La promozione di un nuovo futuro, dell’abbattimento delle barriere sociali, economiche e architettoniche sono stati negli ultimi anni al centro della “rinascita” soprattutto del quartiere dei Danisinni.  La Comunità di Danisinni, oggi costituita in Ente di Terzo Settore, nasce dallo storico presidio parrocchiale che nel territorio ha le sue radici fin dal 1700 quale Confraternita “Gesù, Maria e Giuseppe” e poi come Parrocchia “Sant’Agnese”. Nel 1991 ha costituito l’Associazione “Insieme per Danisinni Onlus”. Un avamposto francescano, guidato dai frati Cappuccini, da sempre a servizio del territorio. Il rione nel tempo si è trasformato diventando anche un’oasi ambientale con diverse attività. Si pensi ad esempio dal 2016 alla “Fattoria Comunitaria” dove grazie al comodato d’uso del terreno concesso dalla famiglia La Ciura  alla chiesa i volontari coltivano i prodotti della terra o si prendono cura degli animali. Questo per raccontare quanto un quartiere possa avere voglia di riscatto e che anche l’arte è chiamata ad esprimere questa  voglia di cambiamento.

Le associazioni sul territorio sposano l’arte globale di Cerami

Nel 2018 la Comunità ha accolto negli spazi parrocchiali il Museo sociale Danisinni costituito quale evoluzione del percorso di collaborazione con l’Accademia di Belle Arti di Palermo. Un polo per la promozione dell’arte contemporanea in città . E la struttura ha sposato il progetto di Cerami sposandosi perfettamente con i concetti di rigenerazione urbana e anche umana. 

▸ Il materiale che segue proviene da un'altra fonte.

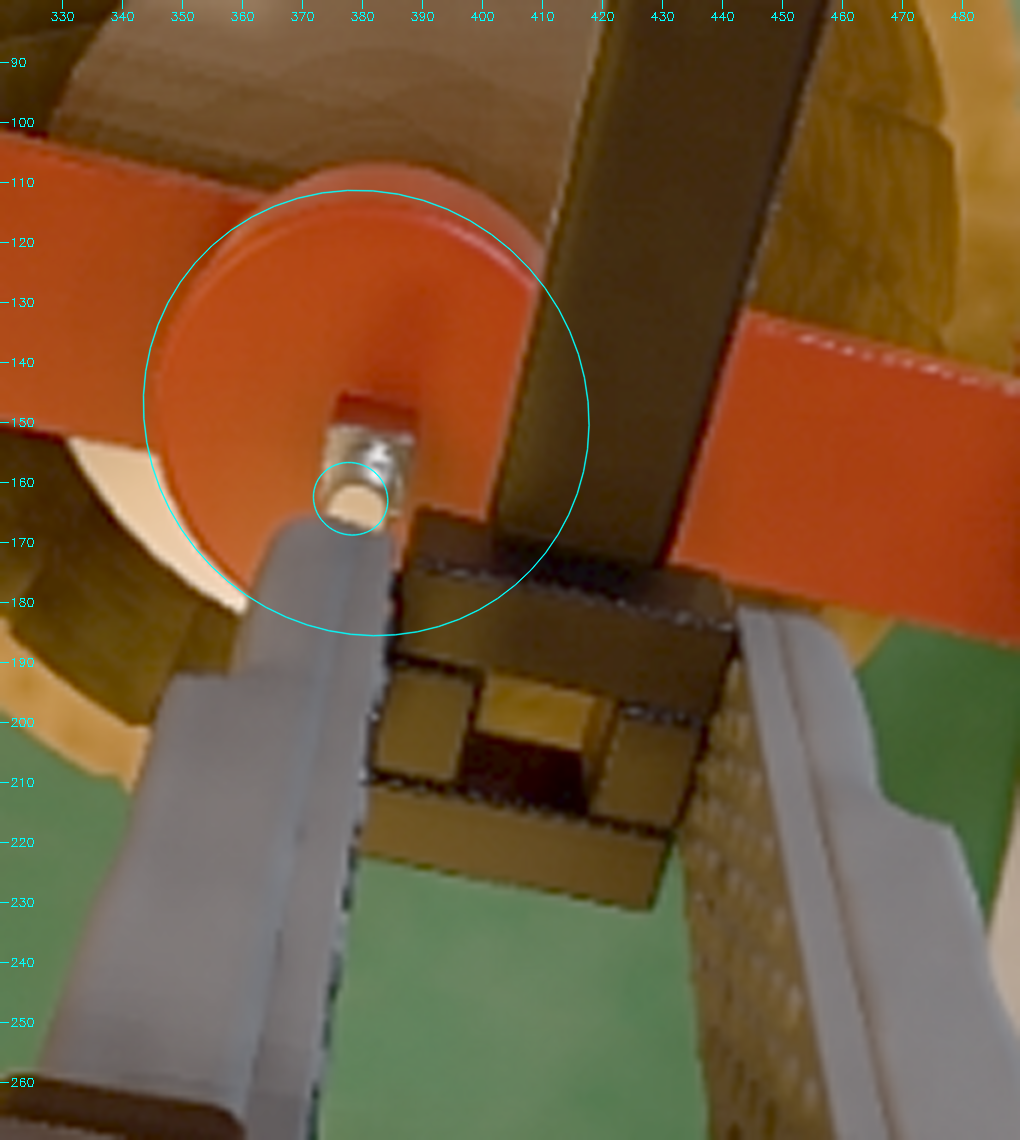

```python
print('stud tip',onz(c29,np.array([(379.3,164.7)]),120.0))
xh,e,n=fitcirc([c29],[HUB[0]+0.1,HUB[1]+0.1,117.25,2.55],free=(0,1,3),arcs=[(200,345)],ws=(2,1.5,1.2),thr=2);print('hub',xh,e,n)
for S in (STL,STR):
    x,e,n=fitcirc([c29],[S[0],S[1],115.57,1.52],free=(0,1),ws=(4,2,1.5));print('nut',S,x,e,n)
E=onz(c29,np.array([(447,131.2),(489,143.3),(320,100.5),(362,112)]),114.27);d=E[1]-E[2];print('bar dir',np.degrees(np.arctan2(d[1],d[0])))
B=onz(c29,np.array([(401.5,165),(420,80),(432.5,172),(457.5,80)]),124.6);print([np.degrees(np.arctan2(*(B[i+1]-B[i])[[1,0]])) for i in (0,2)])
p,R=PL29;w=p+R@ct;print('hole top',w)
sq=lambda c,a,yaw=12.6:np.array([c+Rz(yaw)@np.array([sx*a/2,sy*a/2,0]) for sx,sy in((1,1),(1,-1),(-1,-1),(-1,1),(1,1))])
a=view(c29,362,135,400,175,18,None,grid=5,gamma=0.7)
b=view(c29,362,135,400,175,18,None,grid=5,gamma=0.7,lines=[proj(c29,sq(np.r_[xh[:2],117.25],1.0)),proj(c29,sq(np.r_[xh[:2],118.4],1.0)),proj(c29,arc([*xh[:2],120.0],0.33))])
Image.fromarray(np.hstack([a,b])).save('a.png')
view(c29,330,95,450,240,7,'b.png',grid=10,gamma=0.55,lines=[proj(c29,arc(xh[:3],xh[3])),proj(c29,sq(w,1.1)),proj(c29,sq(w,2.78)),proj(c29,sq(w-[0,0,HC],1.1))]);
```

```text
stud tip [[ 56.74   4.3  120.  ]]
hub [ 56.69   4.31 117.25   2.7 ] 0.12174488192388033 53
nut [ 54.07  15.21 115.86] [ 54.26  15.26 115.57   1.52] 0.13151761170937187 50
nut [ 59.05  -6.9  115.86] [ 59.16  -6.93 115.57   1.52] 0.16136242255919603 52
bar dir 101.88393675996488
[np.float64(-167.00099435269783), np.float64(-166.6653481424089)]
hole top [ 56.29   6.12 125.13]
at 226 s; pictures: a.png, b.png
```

L’entrare in contatto con il territorio, abbattendo paure e timori è uno dei primi passi come ha raccontato Cerami ad esempio in occasione della realizzazione della sua prima opera a Napoli. E così a Palermo fondamentale è stata la collaborazione con le realtà che conoscono e vivono i quartieri.E’ il caso del Museo Sociale Danisinni, le associazioni Handala e ZENgradoZero, partner del progetto Lighting Flowers a Palermo insieme all’Accademia di Belle Arti di Palermo

Zen Lighting Flowers Franz Cerami
“Lighting Flowers” allo Zen -Ph Rossella Puccio (Ufficio Stampa Museo Sociale Danisinni)

L’arte crea ponti e non muri tra i quartieri Danisinni e Zen 

«L’arte crea ponti tra le persone, tra i quartieri, tra le città, ed è importante se vogliamo creare città armoniche e solidali. A Danisinni come allo Zen c’è stata grande partecipazione. È stato molto bello e appassionante vedere così tanto entusiasmo da parte dei bambini e di persone di ogni età – racconta Franz Cerami -. C’è una cosa che accomuna le periferie di tutto il mondo: la voglia di essere città, di essere una comunità alla pari, di poter costruire insieme dei percorsi”. 

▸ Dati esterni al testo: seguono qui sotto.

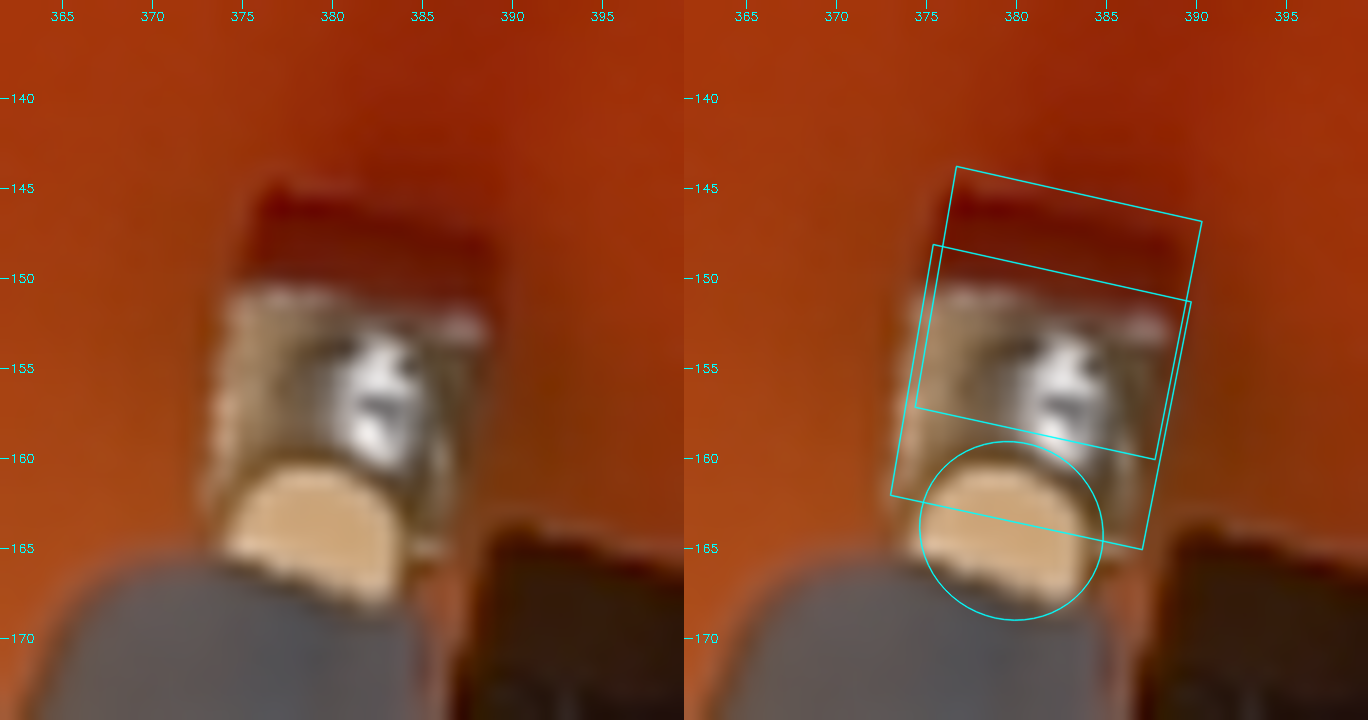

I prossimi progetti nel quartiere Danisinni. Sulle pareti del quartiere i disegni dei bambini 

Entusiasmo di grandi e piccini ha caratterizzato l’arrivo dei graffiti digitali .”Un’operazione che presto riprenderemo- racconta a Valentina Console- presidente del Museo Sociale Danisinni e docente dell’Accademia di Belle Arti di Palermo-. L’idea è di proiettare i disegni dei bambini sulle pareti del quartiere, un laboratorio artistico collettivo che stimoli la loro immaginazione, come tentiamo di fare da molti anni a questa parte, per costruire un immaginario di possibilità e riscatto”. E tutto ciò passa attraverso l’impegno costante e quotidiano sul territorio. Sono numerose le attività che si susseguiranno nella stagione estiva ha raccontato Valentina Console.

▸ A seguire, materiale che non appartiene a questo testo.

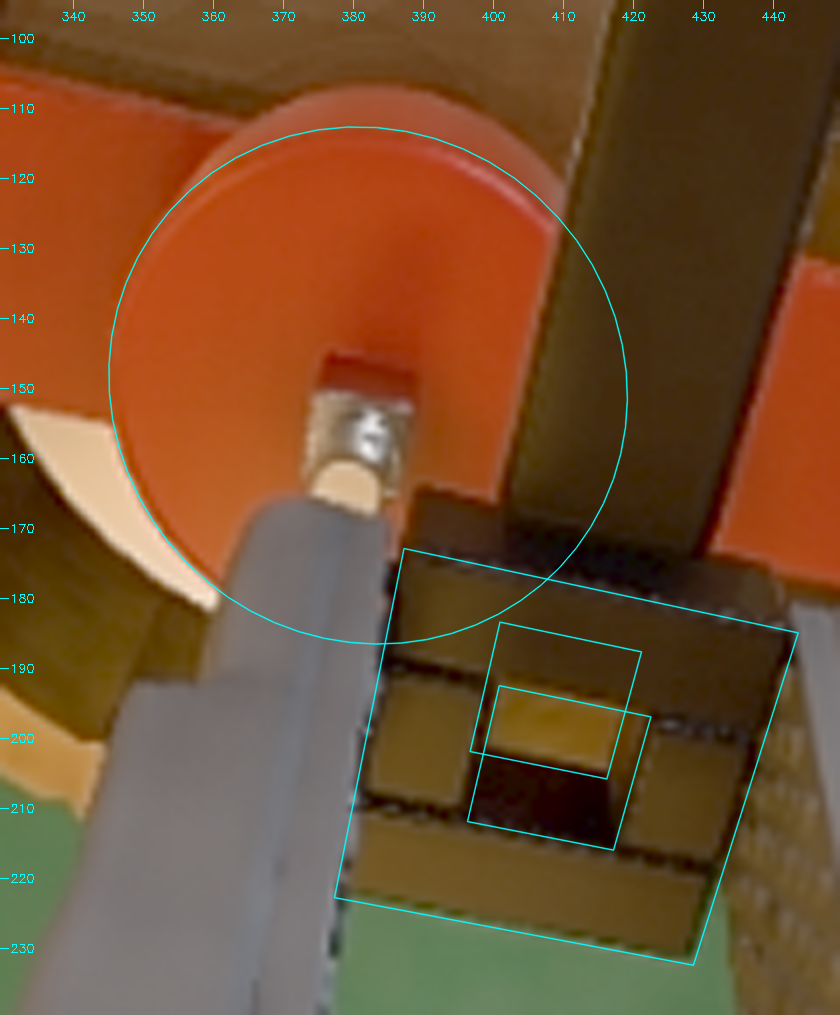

A settembre ci saranno eventi teatrali, musicali ma anche mostre come quella di Nicola Console. E poi l immancabili passeggiate alla scoperta di Danisinni e delle sue opere urbane con “Buongiorno Notte”, altra realtà che quest’anno è entrata a far parte del Mu.S.Da.. E infine il progetto di rigenerazione artistica passa anche attraverso il teatro di realzione di comunità diretto da Gigi Borruso insieme a DanisinniLab.